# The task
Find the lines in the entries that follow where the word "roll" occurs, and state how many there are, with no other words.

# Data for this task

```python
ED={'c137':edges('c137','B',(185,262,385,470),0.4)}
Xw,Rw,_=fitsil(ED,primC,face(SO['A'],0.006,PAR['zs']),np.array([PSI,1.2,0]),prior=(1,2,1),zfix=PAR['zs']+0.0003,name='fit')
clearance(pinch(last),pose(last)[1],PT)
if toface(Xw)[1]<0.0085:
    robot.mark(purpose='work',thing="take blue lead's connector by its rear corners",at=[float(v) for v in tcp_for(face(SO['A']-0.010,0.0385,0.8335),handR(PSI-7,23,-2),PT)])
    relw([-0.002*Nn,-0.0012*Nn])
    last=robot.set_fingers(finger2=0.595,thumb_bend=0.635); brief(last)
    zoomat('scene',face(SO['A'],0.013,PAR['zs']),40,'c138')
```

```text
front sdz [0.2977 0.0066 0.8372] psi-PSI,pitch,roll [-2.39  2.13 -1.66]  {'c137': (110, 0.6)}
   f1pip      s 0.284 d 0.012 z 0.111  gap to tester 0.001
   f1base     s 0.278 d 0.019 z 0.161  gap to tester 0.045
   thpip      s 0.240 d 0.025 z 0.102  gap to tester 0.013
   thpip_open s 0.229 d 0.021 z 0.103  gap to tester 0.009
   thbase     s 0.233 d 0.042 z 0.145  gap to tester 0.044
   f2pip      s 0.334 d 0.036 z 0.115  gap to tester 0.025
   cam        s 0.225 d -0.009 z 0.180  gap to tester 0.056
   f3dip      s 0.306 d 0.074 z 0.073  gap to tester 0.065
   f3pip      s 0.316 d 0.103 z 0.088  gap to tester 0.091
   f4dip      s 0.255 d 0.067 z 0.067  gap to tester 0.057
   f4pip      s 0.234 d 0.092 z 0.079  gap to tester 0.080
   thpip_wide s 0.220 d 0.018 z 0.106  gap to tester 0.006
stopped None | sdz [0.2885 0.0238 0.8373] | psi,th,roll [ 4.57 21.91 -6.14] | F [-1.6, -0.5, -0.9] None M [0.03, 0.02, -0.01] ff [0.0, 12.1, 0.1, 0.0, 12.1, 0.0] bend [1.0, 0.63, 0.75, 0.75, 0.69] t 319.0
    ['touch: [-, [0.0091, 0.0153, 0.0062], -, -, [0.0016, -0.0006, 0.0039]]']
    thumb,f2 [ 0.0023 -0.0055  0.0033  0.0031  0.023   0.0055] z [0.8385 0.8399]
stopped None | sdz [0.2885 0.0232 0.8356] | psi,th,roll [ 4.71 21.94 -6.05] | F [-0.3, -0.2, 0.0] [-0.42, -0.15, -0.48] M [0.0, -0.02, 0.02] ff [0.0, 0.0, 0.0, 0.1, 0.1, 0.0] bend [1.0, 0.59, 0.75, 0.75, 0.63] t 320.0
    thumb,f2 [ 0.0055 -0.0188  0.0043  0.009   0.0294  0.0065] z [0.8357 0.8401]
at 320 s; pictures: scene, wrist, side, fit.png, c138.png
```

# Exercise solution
3